Because programs that swallow (catch) exceptions indiscriminately, (and then continue), cannot be relied upon to do what it is they are expected to do. This is because you have no idea what kind of exception was "ignored". What if there was an overflow or memory access error that causes the wrong amount to be debited from a financial account? What if it steers the ship into the iceberg instead of away from it ? Unexpected failures should always cause the application to terminate.
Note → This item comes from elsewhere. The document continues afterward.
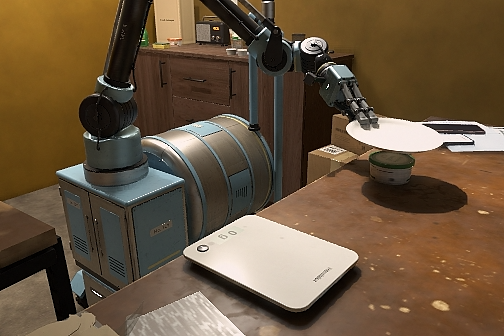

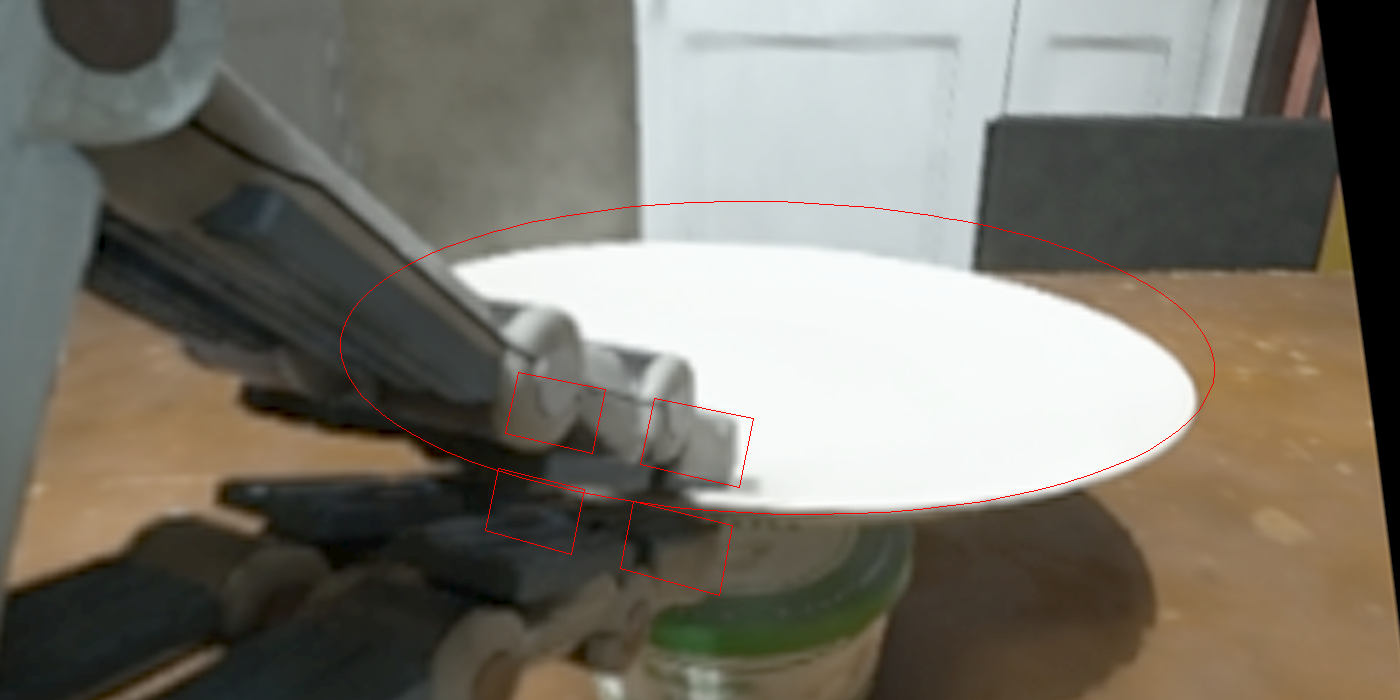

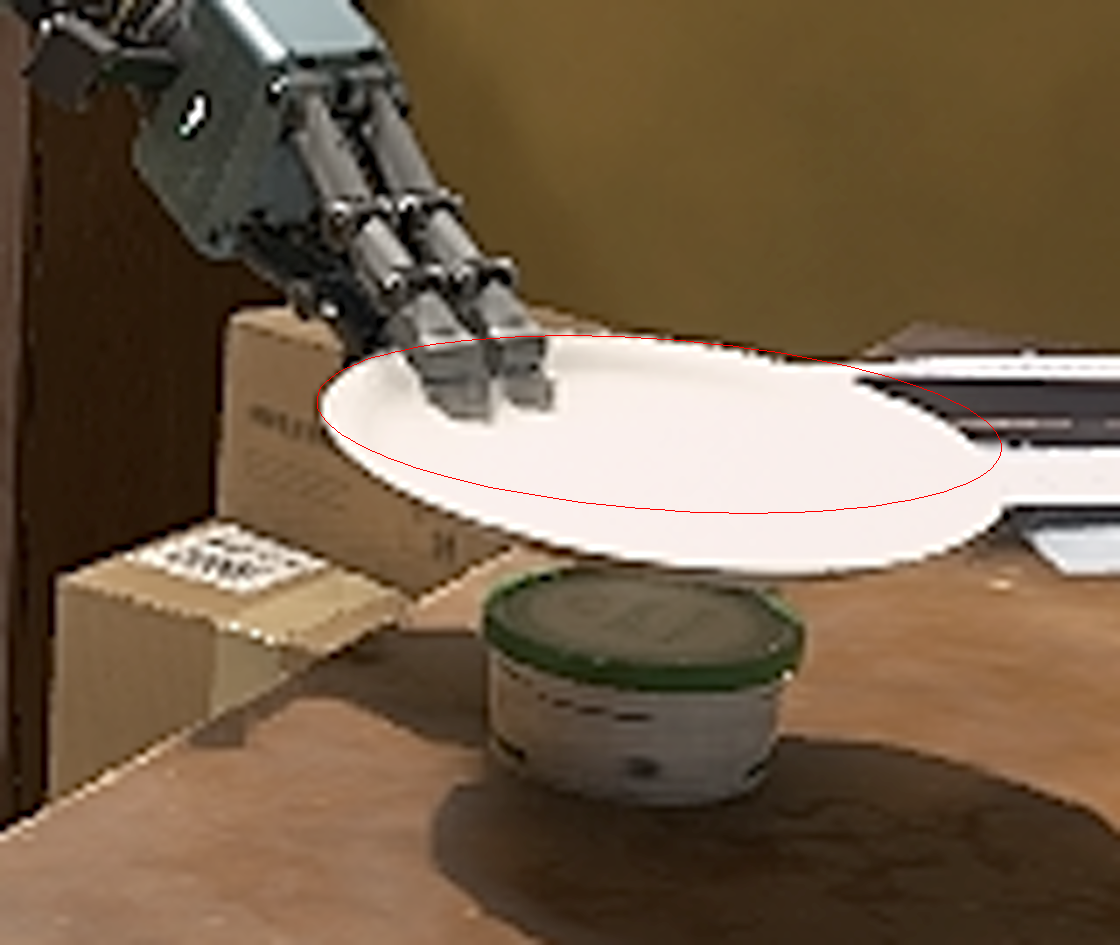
That forces the development process to identify and correct the exceptions it finds, (crashes during demos are a wonderful motivator), and, in production, allows appropriately designed backup systems to react when the software experiences an "unexpected" inability to do what it was designed to do.
EDIT: To clarify distinctions between UI components, and service or middleware componentrs.
In Service or Middleware components, where there is no user interacting with the code component from within the same process space that the code is running in, the component needs to "pass On" the exception to whatever client component imnitiated the call it is currently processing. No matter the exception, it should make every possible attempt to do this. It is still the case, however, tjhat in cases where an unexpected, or unanticipated exception occurs, the component should finally terminate the process it is running in. For anticipated or expected exceptions, a velopment analysis should be done to determine whether or not, for that specific exception, the component and it's host process can continue to operate (handling future requests), or whether it should be terminated.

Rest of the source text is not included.